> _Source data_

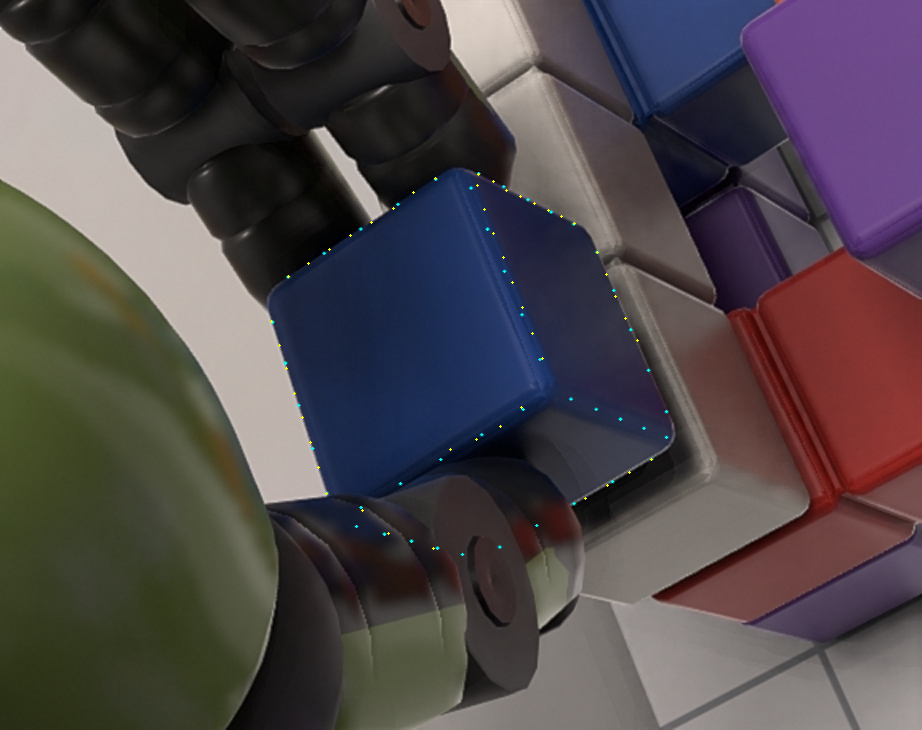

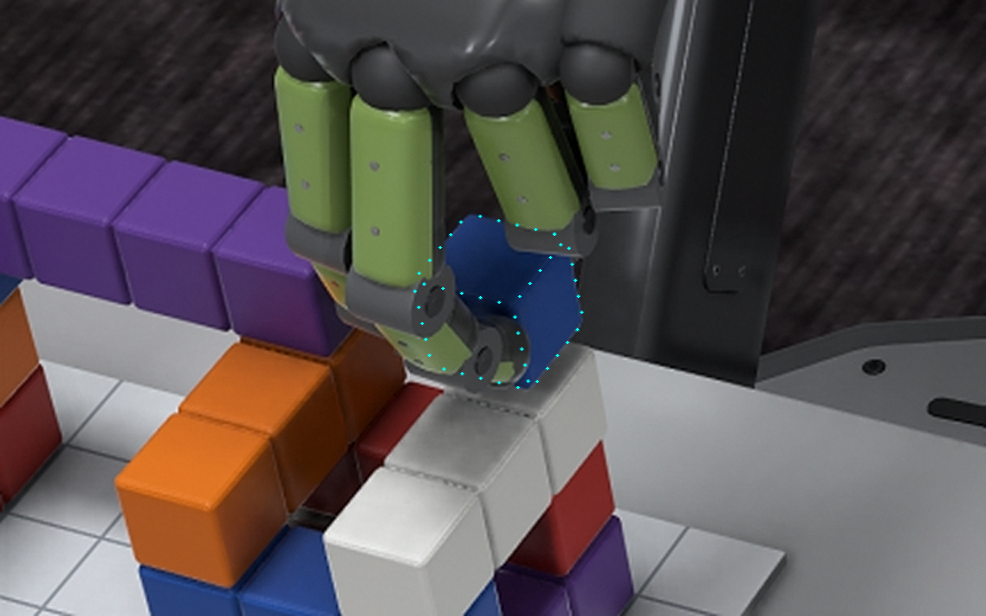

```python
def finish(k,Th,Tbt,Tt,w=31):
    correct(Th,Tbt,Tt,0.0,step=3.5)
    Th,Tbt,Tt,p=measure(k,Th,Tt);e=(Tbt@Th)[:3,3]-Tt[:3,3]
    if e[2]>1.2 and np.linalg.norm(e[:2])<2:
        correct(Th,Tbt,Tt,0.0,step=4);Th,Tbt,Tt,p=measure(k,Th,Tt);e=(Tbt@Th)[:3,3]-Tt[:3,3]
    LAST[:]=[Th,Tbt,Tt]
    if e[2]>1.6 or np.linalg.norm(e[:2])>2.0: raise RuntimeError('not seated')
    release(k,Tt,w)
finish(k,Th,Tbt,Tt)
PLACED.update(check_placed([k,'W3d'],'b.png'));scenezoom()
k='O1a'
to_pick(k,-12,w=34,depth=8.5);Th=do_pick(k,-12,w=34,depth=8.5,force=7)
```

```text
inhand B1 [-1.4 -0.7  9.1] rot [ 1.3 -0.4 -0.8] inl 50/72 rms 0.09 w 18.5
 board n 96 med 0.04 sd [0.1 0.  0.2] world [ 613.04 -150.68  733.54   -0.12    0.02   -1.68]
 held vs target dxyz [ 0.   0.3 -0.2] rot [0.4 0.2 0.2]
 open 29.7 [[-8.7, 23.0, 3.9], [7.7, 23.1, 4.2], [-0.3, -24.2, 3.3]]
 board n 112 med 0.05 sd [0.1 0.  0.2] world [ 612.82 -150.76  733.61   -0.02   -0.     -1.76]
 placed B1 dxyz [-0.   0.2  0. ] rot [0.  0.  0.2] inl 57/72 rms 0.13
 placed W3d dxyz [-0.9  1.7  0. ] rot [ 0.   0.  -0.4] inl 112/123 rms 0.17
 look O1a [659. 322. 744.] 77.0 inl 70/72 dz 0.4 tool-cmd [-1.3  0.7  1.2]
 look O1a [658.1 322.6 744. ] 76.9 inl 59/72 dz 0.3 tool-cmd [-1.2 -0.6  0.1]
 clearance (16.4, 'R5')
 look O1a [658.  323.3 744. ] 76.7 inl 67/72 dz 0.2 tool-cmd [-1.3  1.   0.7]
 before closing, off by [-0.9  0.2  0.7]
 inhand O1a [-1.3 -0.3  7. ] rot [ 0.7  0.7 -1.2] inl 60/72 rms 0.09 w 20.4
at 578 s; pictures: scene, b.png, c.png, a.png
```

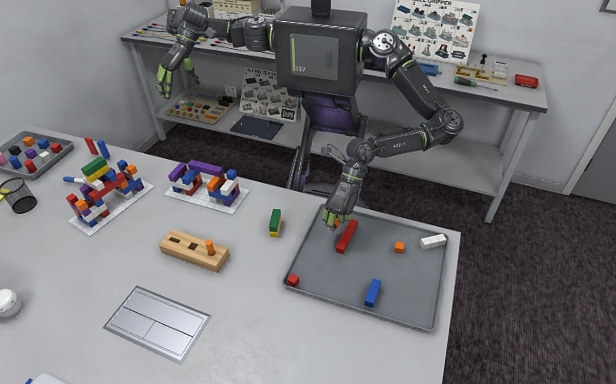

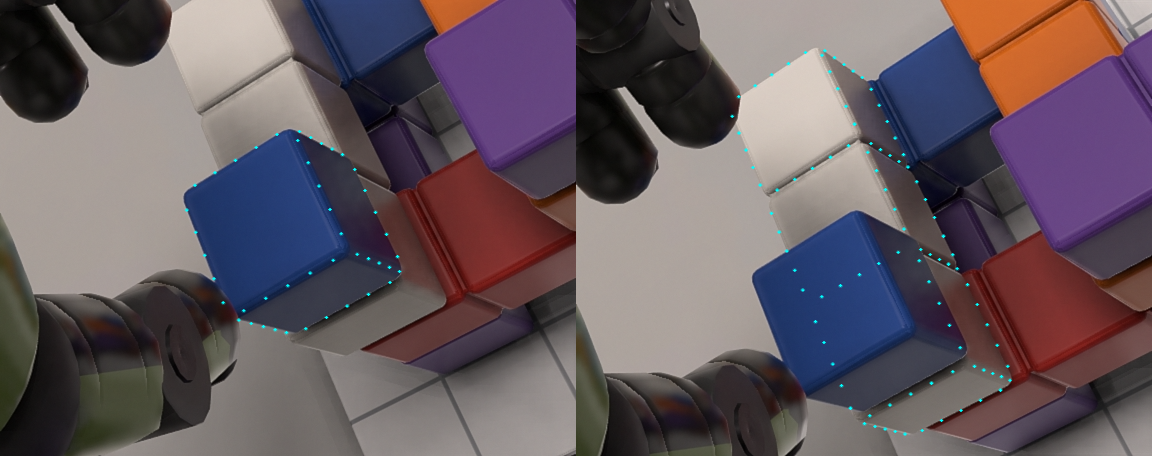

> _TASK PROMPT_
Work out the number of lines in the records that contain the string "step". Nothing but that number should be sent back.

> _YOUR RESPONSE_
2